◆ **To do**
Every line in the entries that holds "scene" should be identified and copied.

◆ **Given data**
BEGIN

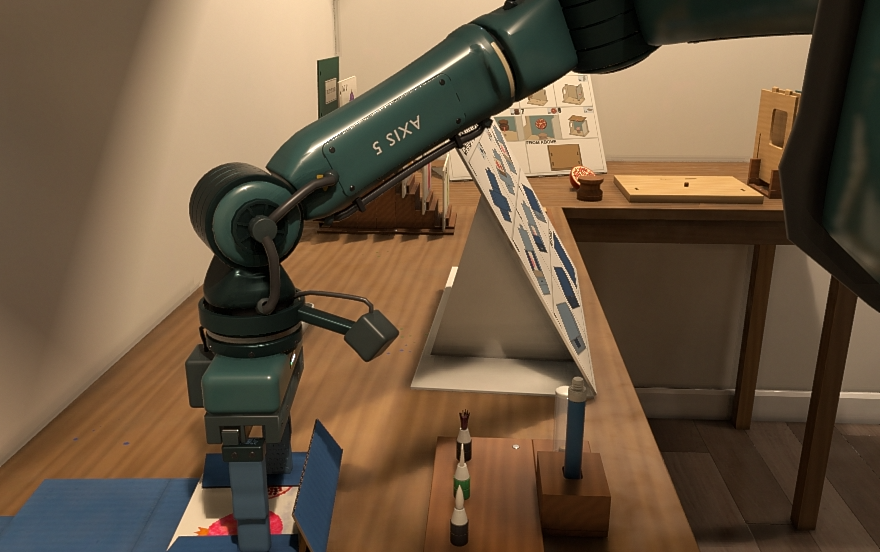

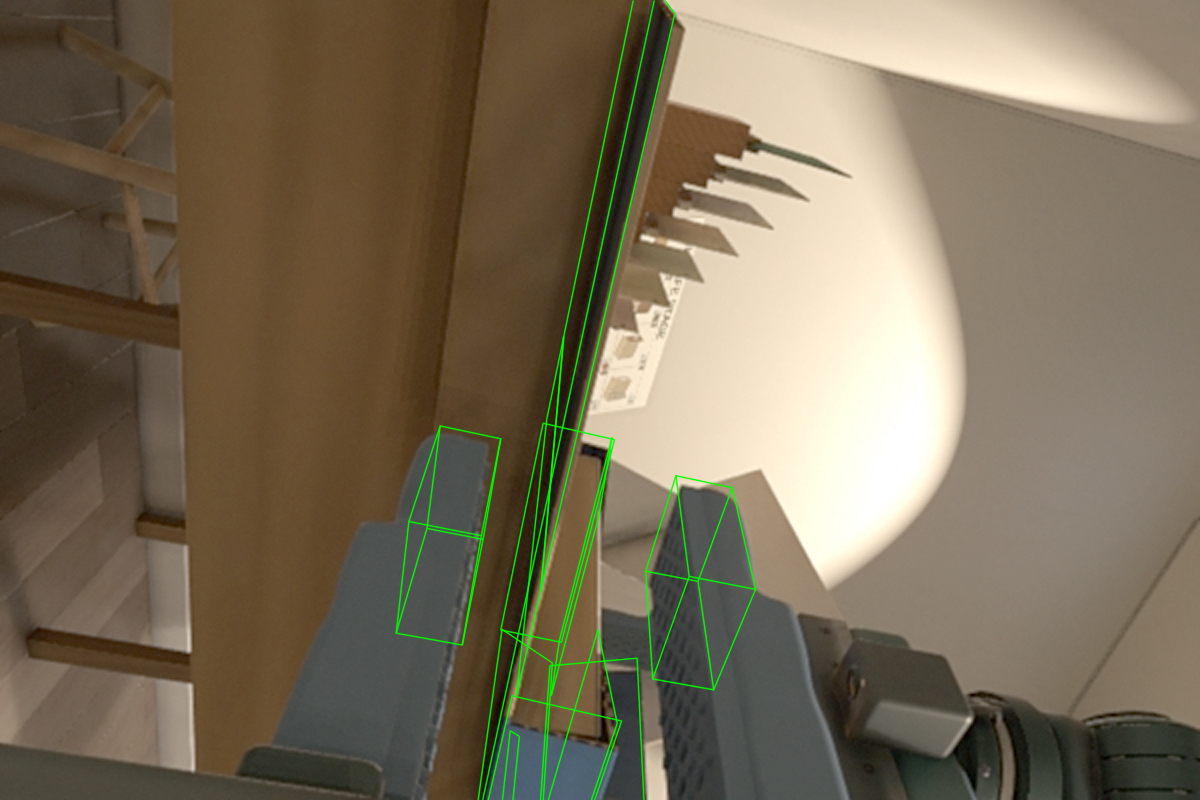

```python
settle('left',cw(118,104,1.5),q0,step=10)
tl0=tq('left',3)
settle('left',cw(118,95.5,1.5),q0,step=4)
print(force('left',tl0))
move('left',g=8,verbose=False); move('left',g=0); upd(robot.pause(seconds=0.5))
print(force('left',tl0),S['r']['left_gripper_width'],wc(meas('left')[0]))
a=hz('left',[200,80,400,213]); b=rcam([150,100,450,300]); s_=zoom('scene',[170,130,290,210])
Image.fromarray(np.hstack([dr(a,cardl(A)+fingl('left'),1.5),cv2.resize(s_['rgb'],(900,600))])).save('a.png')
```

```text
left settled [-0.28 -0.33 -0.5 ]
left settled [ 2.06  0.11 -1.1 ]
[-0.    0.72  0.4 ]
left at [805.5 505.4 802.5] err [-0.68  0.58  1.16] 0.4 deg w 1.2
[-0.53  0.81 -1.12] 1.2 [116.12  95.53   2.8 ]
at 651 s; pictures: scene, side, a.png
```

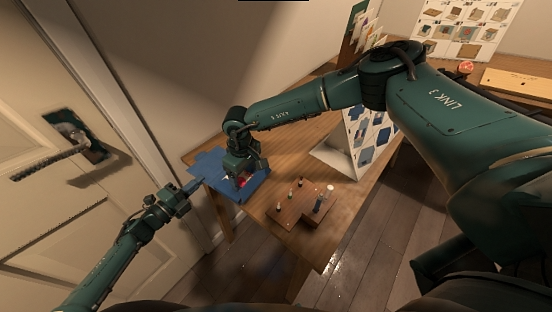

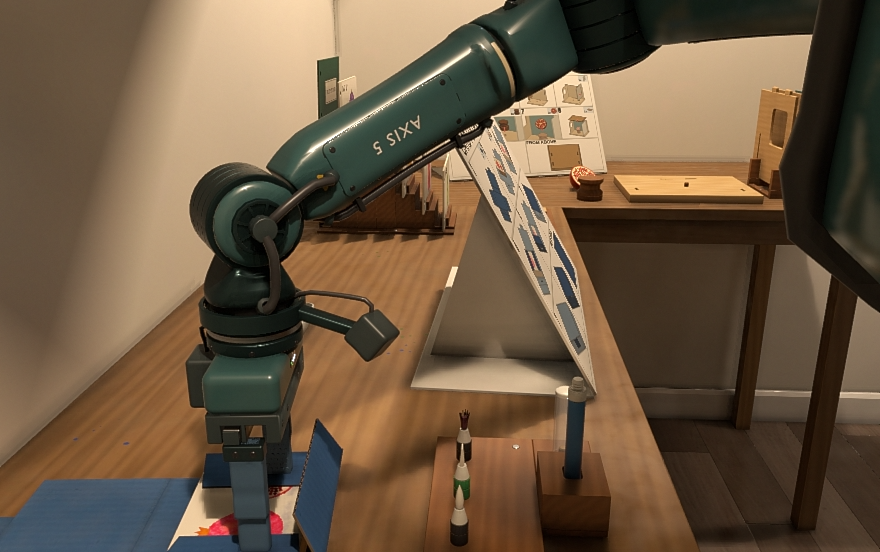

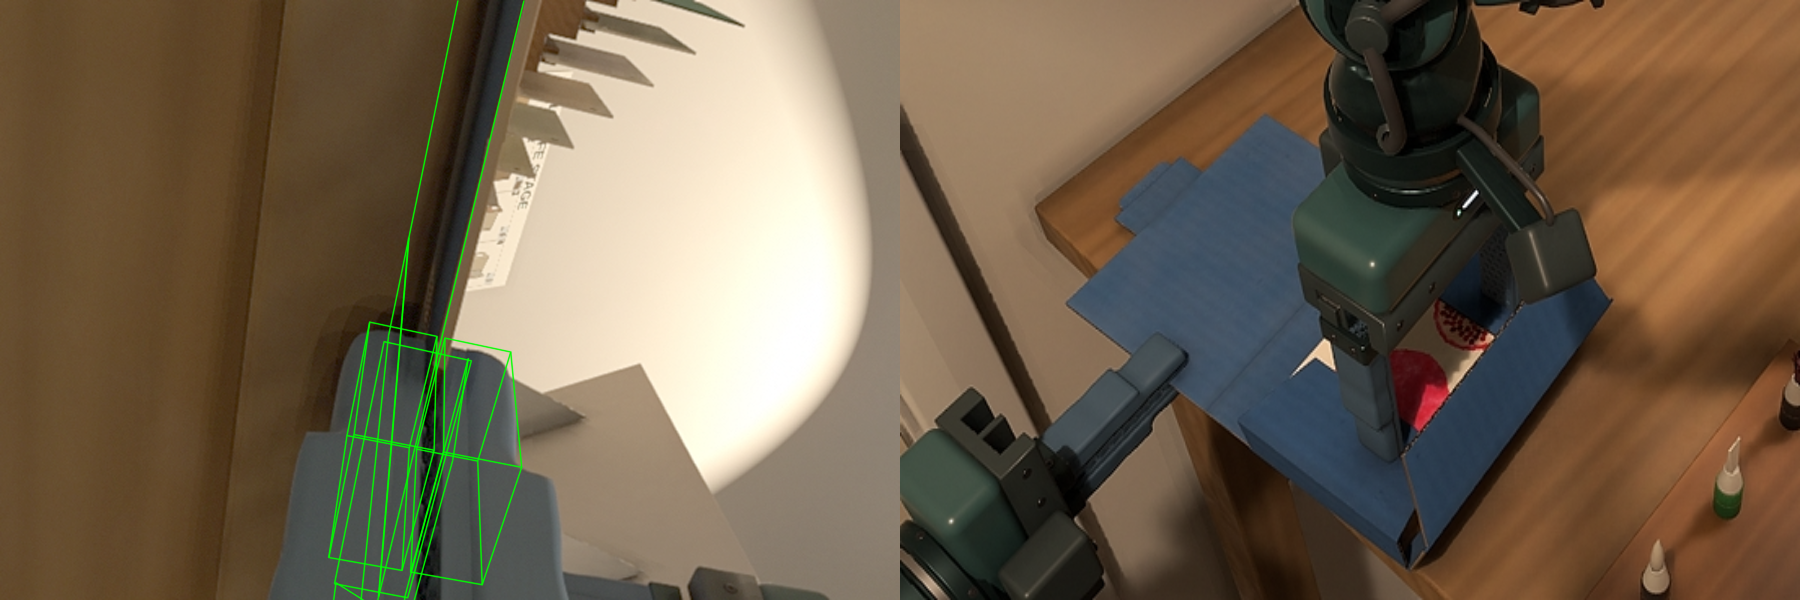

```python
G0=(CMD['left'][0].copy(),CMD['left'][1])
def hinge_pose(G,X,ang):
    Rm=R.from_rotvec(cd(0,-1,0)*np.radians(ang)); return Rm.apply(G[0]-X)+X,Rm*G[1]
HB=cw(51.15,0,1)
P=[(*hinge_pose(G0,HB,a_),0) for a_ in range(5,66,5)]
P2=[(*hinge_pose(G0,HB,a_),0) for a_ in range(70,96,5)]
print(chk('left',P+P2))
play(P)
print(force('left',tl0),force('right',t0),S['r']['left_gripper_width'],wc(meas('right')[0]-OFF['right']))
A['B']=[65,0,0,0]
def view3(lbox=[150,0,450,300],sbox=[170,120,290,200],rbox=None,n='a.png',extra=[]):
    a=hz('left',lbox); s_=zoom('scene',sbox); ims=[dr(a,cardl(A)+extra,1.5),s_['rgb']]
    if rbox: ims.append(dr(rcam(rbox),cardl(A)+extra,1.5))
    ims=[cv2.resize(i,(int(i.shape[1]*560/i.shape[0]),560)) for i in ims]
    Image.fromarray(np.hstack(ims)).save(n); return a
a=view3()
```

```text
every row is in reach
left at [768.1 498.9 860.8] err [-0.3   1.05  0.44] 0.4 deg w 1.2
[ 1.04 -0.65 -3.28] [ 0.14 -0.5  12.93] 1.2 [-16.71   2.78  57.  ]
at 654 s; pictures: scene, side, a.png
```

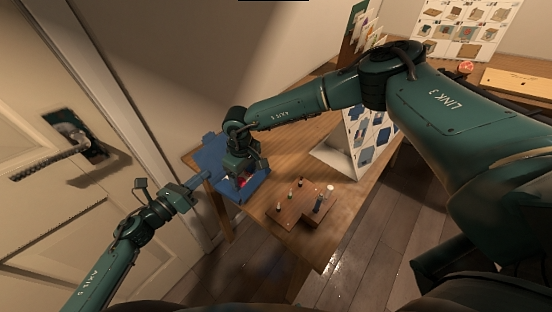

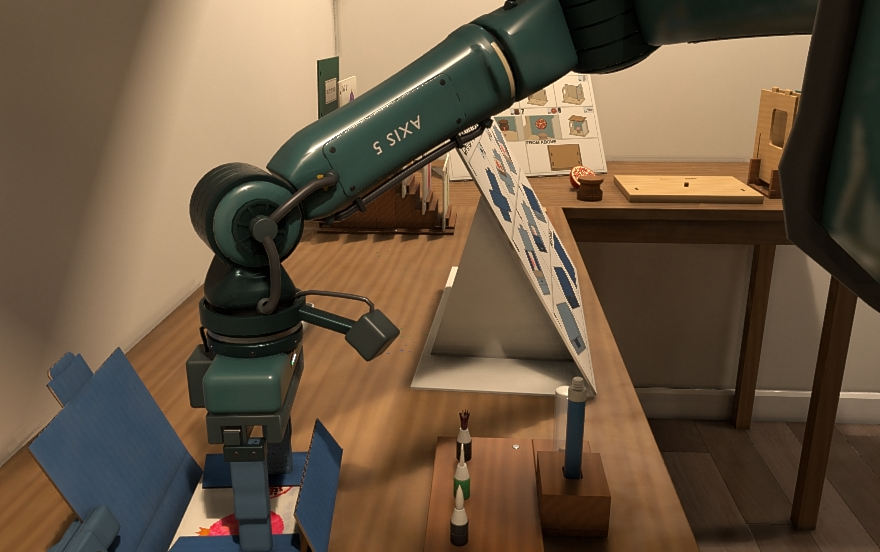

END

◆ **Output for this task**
a=hz('left',[200,80,400,213]); b=rcam([150,100,450,300]); s_=zoom('scene',[170,130,290,210])
at 651 s; pictures: scene, side, a.png
    a=hz('left',lbox); s_=zoom('scene',sbox); ims=[dr(a,cardl(A)+extra,1.5),s_['rgb']]
at 654 s; pictures: scene, side, a.png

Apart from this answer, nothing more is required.